Categories: Film and TV
© 2012 - The Weinstein Company
Joaquin Phoenix in The Master
A critic's report from a film festival like Toronto, where something like 300 features were unveiled from September 6 through 16, can be something like a Rorschach test--or, at least, it can be something like the Rorschach test depicted in Paul Thomas Anderson's TIFF entry, The Master, in which Joaquin Phoenix's Freddie Quell sees in every ink blot a reflection of his own genital fixations. It's definitely possible that my response to the 24 movies I saw at the festival says less about the films themselves than what I was already thinking about anyway. But even with that caveat, it certainly seemed that the festival showcased movies about freedom in its distinctly American, notional "dream" variety -- its global effects in terms of politics, economics, ideology, and control, and its internal promotion and export via commercial movies.

First and foremost, there was The Master, which had its North American premiere the first weekend, setting a bar that nothing I saw after could clear. Haunted by the mythic opulence of mid-century Hollywood, it evokes a Scientology-like cult as a sideshow, convincing followers they can step into movie-like visions of their own past through methods that mimic the method of Stanislavski and Strasberg, brought into the movies of the day by mid-century stars such as Marlon Brando and Marilyn Monroe. It's also a psych exam of a nation fresh off a triumph as superheroes on the international stage, pulling together a dream future in the wake of incomprehensible horrors and unparalleled victory. What happens when you don't, or can't, conform to a collective dream?

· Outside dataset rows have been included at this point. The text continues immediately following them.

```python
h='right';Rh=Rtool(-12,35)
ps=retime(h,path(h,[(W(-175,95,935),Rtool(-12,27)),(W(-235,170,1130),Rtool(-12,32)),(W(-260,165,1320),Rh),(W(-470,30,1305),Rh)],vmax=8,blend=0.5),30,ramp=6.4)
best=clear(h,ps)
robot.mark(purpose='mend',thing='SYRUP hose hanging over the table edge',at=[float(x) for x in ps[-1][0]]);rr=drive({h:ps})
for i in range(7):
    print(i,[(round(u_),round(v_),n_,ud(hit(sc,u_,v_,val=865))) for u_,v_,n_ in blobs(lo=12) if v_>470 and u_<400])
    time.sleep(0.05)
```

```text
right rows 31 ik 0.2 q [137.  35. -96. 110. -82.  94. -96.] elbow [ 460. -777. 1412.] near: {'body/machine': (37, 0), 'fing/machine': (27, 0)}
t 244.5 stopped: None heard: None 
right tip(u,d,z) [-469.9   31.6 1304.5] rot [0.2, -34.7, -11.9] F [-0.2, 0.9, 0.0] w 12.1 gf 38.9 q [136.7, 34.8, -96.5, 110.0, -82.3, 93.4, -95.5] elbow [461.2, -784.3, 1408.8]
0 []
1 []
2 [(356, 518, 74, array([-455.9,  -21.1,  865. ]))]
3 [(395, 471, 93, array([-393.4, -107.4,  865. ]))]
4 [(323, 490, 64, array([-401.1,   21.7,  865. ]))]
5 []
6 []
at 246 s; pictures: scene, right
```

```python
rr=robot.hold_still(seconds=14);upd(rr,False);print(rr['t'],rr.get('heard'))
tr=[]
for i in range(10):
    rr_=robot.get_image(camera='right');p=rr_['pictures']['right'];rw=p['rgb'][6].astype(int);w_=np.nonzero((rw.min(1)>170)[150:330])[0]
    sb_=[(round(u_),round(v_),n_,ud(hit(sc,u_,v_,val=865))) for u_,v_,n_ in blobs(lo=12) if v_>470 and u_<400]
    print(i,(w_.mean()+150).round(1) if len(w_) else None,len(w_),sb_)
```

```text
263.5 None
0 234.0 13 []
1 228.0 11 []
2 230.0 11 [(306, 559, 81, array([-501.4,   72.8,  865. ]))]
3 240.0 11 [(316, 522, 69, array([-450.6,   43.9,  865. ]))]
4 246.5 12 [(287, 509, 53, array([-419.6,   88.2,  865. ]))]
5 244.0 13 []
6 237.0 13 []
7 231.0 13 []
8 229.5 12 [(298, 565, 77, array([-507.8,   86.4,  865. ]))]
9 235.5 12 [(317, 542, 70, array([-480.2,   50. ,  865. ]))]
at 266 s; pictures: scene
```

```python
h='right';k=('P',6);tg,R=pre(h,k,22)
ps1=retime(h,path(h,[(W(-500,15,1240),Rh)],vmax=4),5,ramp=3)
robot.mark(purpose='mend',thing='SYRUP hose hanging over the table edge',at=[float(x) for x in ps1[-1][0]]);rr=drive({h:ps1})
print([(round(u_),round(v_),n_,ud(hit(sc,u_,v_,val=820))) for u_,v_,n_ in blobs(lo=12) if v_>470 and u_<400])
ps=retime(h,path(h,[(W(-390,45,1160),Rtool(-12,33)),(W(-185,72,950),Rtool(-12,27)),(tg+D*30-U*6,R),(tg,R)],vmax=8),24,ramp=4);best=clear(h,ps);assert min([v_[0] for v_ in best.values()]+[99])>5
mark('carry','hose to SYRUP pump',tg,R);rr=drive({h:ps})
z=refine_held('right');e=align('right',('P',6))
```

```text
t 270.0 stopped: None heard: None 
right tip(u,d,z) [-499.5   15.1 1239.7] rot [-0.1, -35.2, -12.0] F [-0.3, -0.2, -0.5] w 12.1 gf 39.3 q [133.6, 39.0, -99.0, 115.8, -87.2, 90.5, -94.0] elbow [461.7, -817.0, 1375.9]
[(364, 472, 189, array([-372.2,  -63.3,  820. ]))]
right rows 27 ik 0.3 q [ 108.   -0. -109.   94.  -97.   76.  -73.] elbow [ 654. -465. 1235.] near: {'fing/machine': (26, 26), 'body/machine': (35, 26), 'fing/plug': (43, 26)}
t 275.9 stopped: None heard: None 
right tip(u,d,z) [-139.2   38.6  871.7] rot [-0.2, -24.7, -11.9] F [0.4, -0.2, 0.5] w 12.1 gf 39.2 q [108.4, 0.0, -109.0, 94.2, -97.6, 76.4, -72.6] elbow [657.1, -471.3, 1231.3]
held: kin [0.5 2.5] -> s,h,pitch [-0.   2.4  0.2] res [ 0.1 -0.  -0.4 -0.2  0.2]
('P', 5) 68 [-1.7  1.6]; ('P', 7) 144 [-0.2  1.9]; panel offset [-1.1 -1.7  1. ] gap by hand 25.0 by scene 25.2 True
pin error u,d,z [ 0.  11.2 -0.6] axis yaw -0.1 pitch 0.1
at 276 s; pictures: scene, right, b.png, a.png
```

If The Master is a journey inside a national identity just after that nation has been crowned the kings of the world, the nonfiction hybrid The Last Time I Saw Macao is, perhaps, the inverse: a document of a former colony made by descendants of its former colonizer (Portuguese filmmakers João Pedro Rodrigues and João Rui Guerra da Mata), and a drama about a loss of control. Hollywood's reach is felt here, too: Directly referencing Josef Von Sternberg's Jane Russell-starring Macao and the genre of cabaret noir, it's a travel essay made narrative by the appropriation of tropes of classic movies.